И всем остальным перебил карту. Они, хорошие-умелые, только теперь и могут, что вышивать свои хорошие салфетки. Но что они с ними будут делать?
Топоров (увы) об этом всем написал давно, а уж с тех пор и сам Топоров — топориком вниз, и канул в нетях, а те хорошие все пишут, то есть — вышивают.
Есть, кстати, и поудачнее Топорова, и похрестоматийнее.
« — Леонтий Сергеевич сам сочинили пьесу!
— А зачем? — тревожно спросила Настасья Ивановна.
— Как зачем?.. Гм… гм…
— Разве уж и пьес не стало? Какие хорошие пьесы есть. И сколько их! Начнешь играть — в двадцать лет всех не переиграешь. Зачем же вам тревожиться сочинять?»
Вот тебе и «гм-гм». Тревожатся. Сочиняют.
Мне, кстати, как-то — и с интервалом в десять лет — приятель Бродского (не-поэт) дважды сказал ровно это. — «Я тут видел какую-то антологию современной русской поэзии. Такие гигантские тома. Просто гигантские. Толстенные. Зачем они все это пишут и издают? После Иосифа-то, а?»
Тут и то хорошо, что настоящая партдисциплина она и после смерти дисциплина, и то, что приятель (фигура известная) сам располагает жить (и допивать до дна). А уж давно не мальчик.
«После Иосифа» — одним, значит, чай и прочее пить, а другим — утереться и не ныть.

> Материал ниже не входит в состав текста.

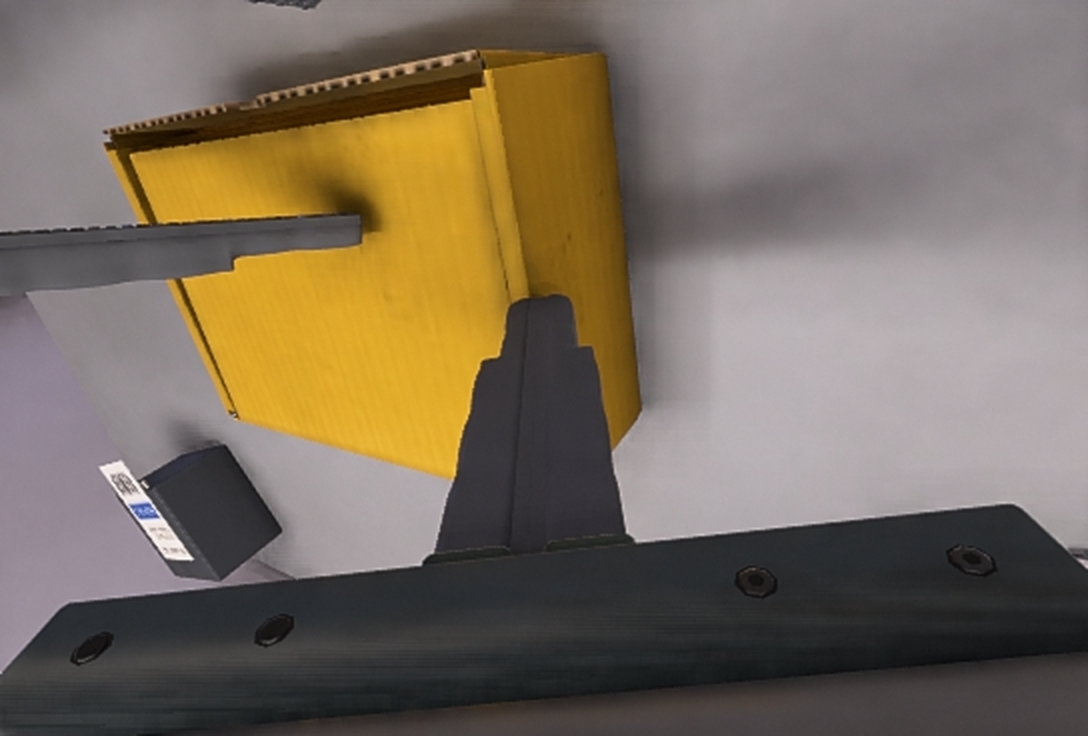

И не предаваться стихиям, и не предавать тиснению.
Но и тиснению предают, и предаются воспоминаниям.
За воспоминателями, как водится, уже почти не видно воспоминаемого. Но это, кстати, вовсе не беда.
Потому что когда вдруг видно, то сразу и нервно.

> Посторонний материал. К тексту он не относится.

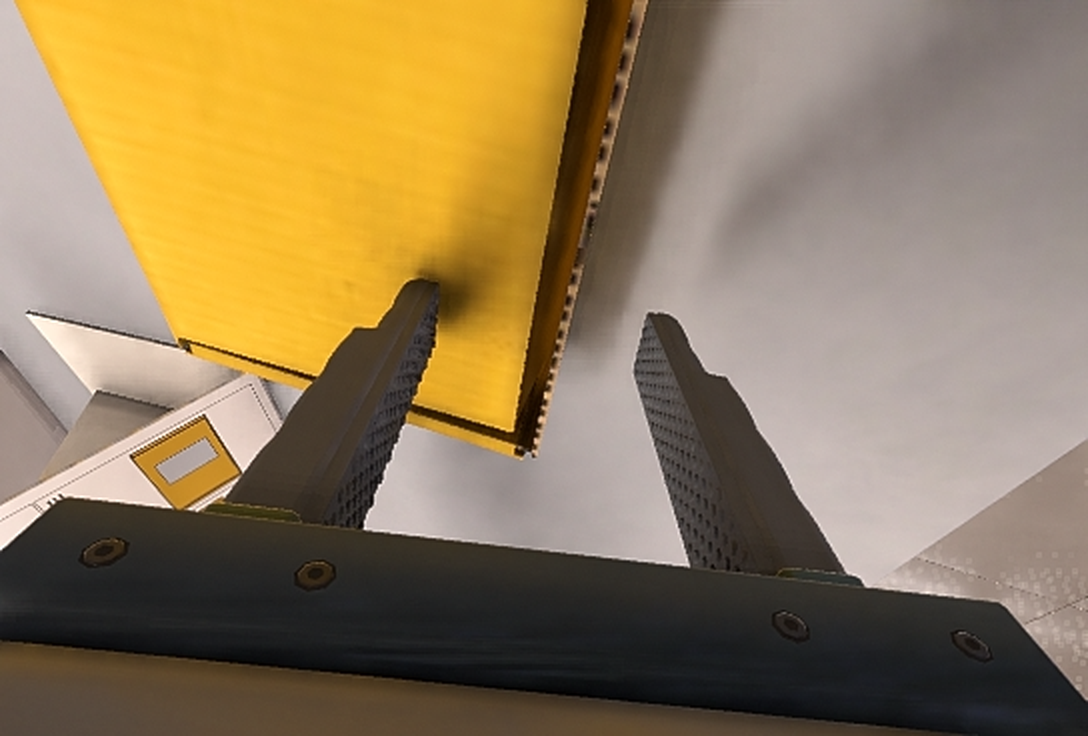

Читайте по губам: «…а что бы И.Б. было быть хоть малость повоспитанней? Бог с ним, с образованием. Но вот повоспитанней бы, а? А?»
На что ответ: «Все те, которые повоспитанней, они ведь не гении, а? Они — воспитанные, а он — гений. Чувствуете разницу?»
Они ее чувствуют.
Когда-нибудь (быть может) все эти мемуары отвалятся, как глиняная корка после обжига, — и тогда и будет явлено то благородного металла, что и называется поэзией Бродского.
Это когда-нибудь все менее вероятно. Времени-то, правду сказать, уже ни на что не осталось.
Пока же личные свидетельства — это все та же глина, которую все пристраивают поверх уже имеющейся. И уж во сколько слоев.
И когда будет этот огнь очищающий, и будет ли? И кому достанется то, что получится в итоге?
Мирский был прав: подлинные гении не имеют продолжения.
Одно из самых верных доказательств гениальности Бродского — его так называемое потомство. Что во плоти, что в слове.
Это, кажется, И.Б. сказал доброе слово, которое не только кошке, но и Создателю приятно. Про «страницу и огонь, зерно и жернова, секиры острие и усеченный волос».
Бог-то, вероятно, и сохраняет все, но сам И.Б. верил только в мрамор.
В мрамор, не в металл.
Металл — во что еще расплавится, какой лужицей или застывшей лепешкой, а мрамор выдержит.
Вот он и лежит в мраморе — мраморный, под венецианский плеск. Затопит к чертям это Сан-Микеле (потому что все затопит) — и будет красиво: мерцает из глубины вод. Сторонний наблюдатель оценит. Вид сверху.